Наоко начала напряженным, но ясным голосом рассказывать о своей повседневной жизни. Обычно все после того, как встанут в шесть утра, позавтракают и сделают уборку дома, идут работать в поле. Овощные грядки, например, пропалывают. Перед обедом или после еды — индивидуальная встреча с врачом или групповая дискуссия. После обеда, согласно выбранному тобой самим расписанию, можно либо слушать интересующую тебя лекцию, либо пойти работать на природе, либо заниматься спортом. Наоко, как оказалось, посещала занятия по французскому языку, вязанию, фортепиано, истории древности.
— Фортепиано у Рэйко учусь, — сказала Наоко. — А еще Рэйко игру на гитаре преподает. Мы тут все то учителя, то ученики. Кто французский хорошо знает, французский преподает, учитель обществоведения — историю, кто хорошо вяжет — учит вязать. С одним этим уже какая-никакая школа получается. Жалко, я ничего такого не умею, чтобы других чему-то учить.
— Ну, это и у меня то же самое.
— Я тут в несколько раз усерднее учусь, чем когда в универ ходила. Так интересно учиться!
— А после ужина всегда что делаешь?
— С Рэйко общаюсь, книжки читаю, музыку слушаю, с соседями во что-нибудь у них в гостях играю... Вот.
— А я на гитаре упражняюсь да мемуары пишу, — сказала Рэйко.
— Мемуары?
— Да шучу я, — засмеялась Рэйко. — А часов в десять спать ложимся. Здоровый образ жизни, правда? И поспать можно вдоволь.
Я посмотрел на часы. Было без малого девять.
— Так уже скоро спать пора?
— Да сегодня ничего, можно и попозже, — сказала Наоко. — Я же тебя так давно не видела, хочу еще поговорить. Расскажи что-нибудь.
— Я сегодня, когда один тут сидел, вспомнил вдруг, — сказал я. — Помнишь, как мы с Кидзуки тебя навещать ездили вдвоем? Ну, когда ты в больнице лежала у моря?

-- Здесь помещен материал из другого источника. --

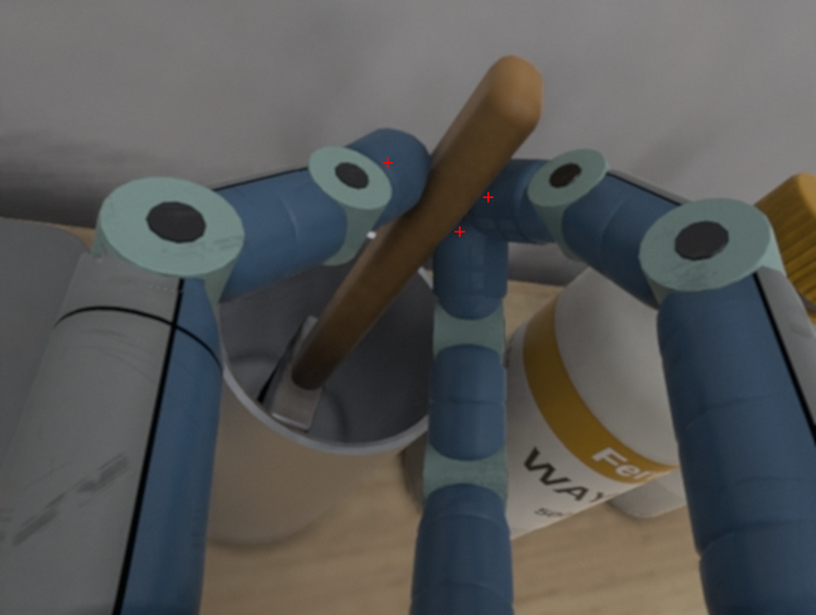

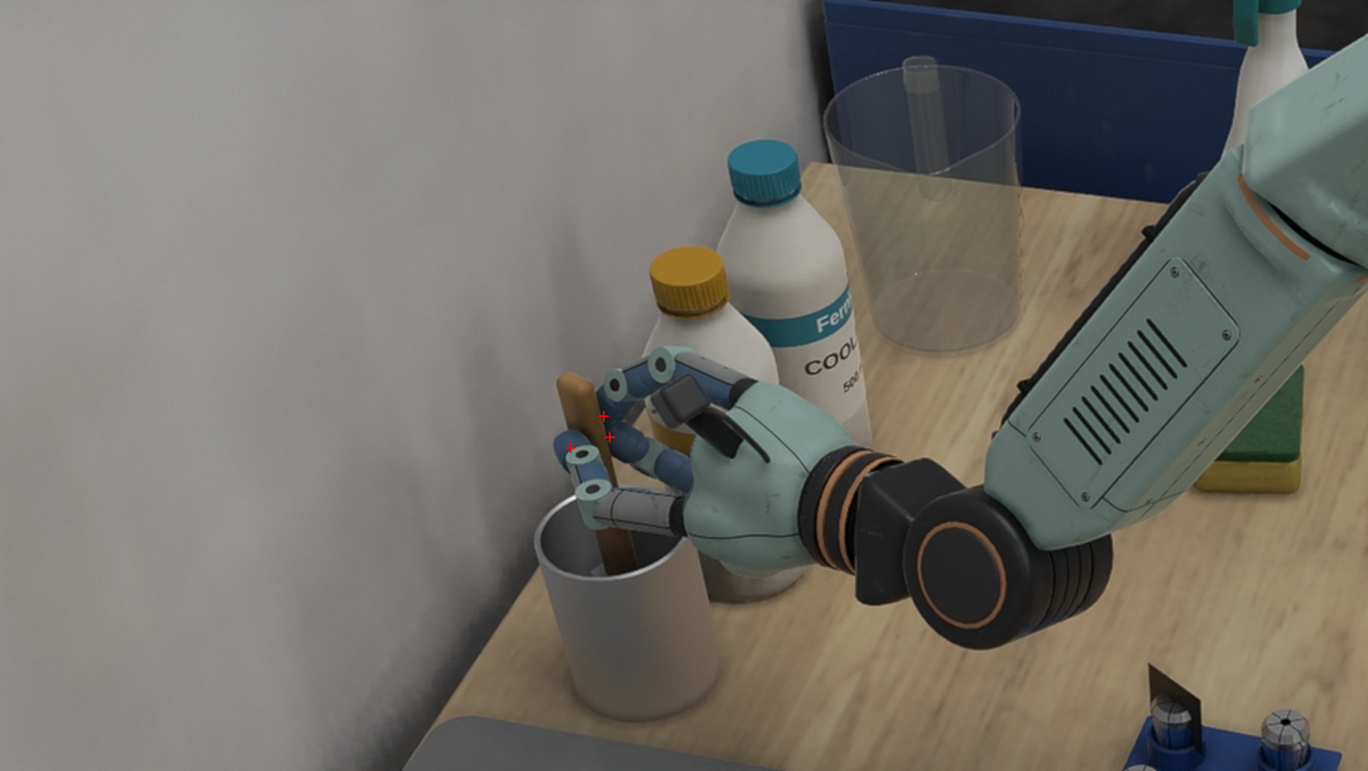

Во втором классе старшей школы, кажется, дело было, летом.
— Когда мне операцию на груди делали, — улыбнулась Наоко. — Ага, помню. Вы с Кидзуки тогда на мотоцикле приехали. Растаявшую помятую шоколадку привезли. Как мы ее ели! Почему-то кажется, что это ужасно давно было.
— Ну. Ты тогда, наверное, свое длинное стихотворение писала.

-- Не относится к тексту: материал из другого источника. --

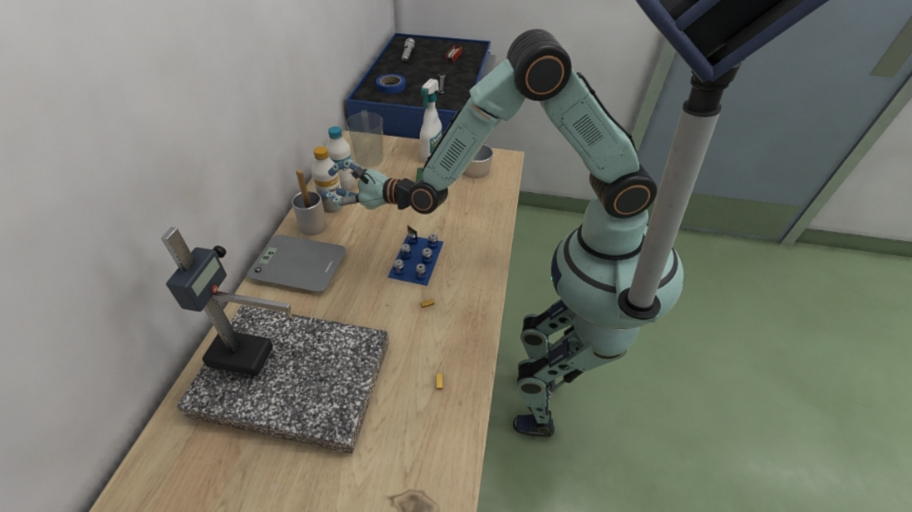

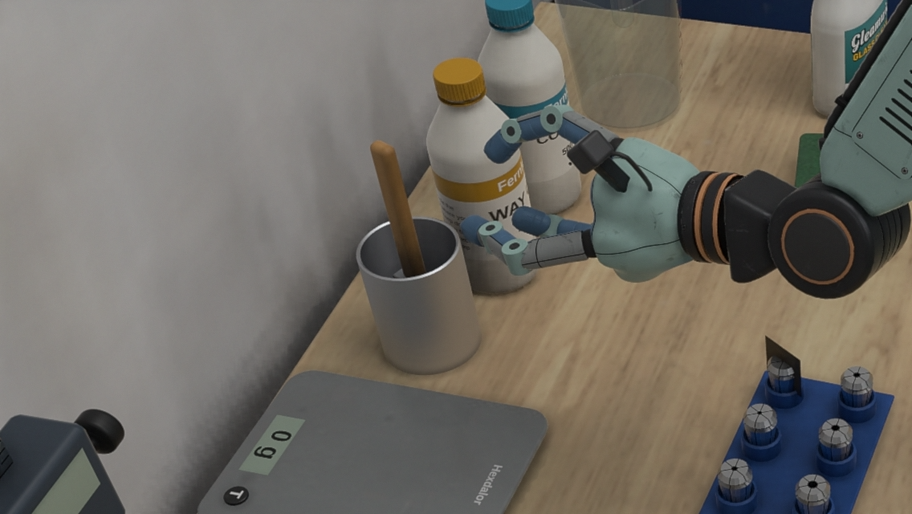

— В таком возрасте все девочки стихи пишут, — рассмеялась Наоко. — А почему ты об этом вдруг вспомнил?
— Не знаю, просто вспомнил, и все. Все вдруг вспомнилось : запах морского ветра, олеандры, — сказал я. — А Кидзуки тогда часто тебя навещал?

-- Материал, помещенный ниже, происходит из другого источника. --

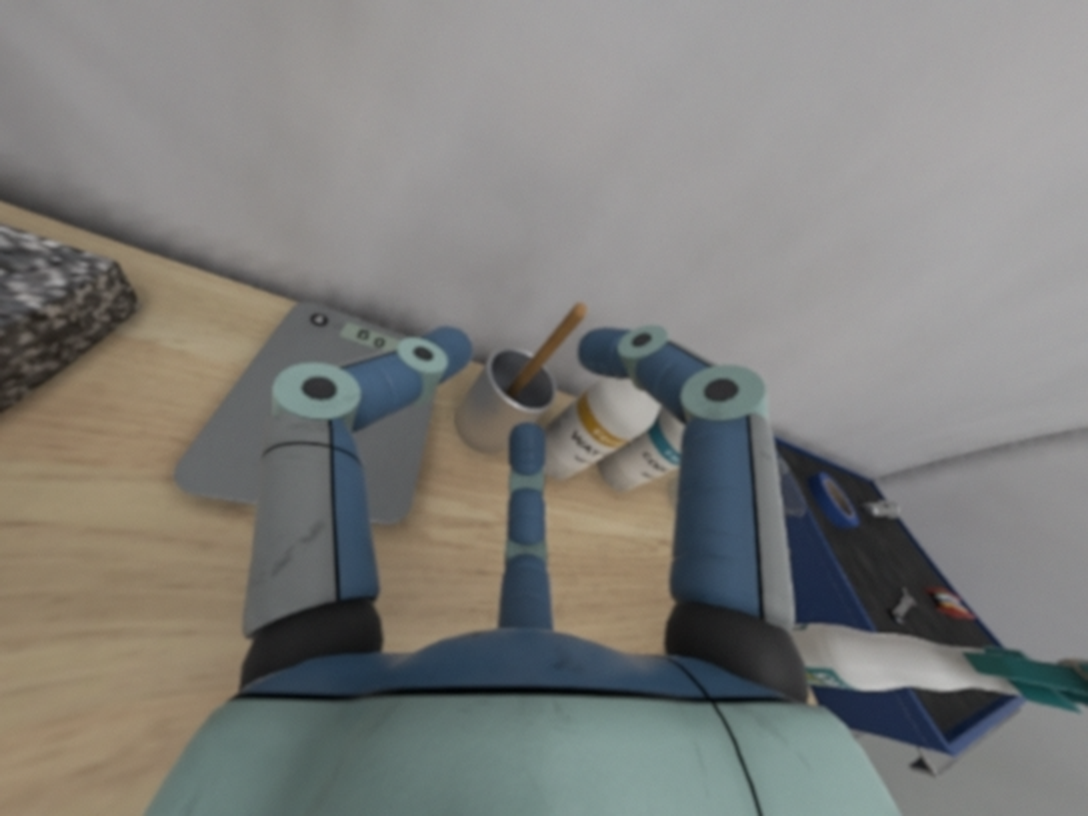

— Какое там, вообще почти не приезжал. Мы же из-за этого с ним ругались. Потом уже, конечно. Сначала он один как-то приехал, потом с тобой — и все. Нахал, да? В первый раз приехал, тоже никак ему не сиделось, минут через десять взял и ушел. Апельсины привез. Пробормотал что-то невнятное, апельсин мне почистил, накормил меня им, опять пробормотал не понять что и упорхнул. Я, говорит, больницы терпеть не могу, — сказала Наоко и засмеялась. — В таких вещах он был еще совсем ребенок. Тебе так не кажется? Ну кому же больница понравится? Ведь потому люди и ходят больных навещать, чтобы тем легче было. Чтобы настроение повысилось. Он этого не понимал.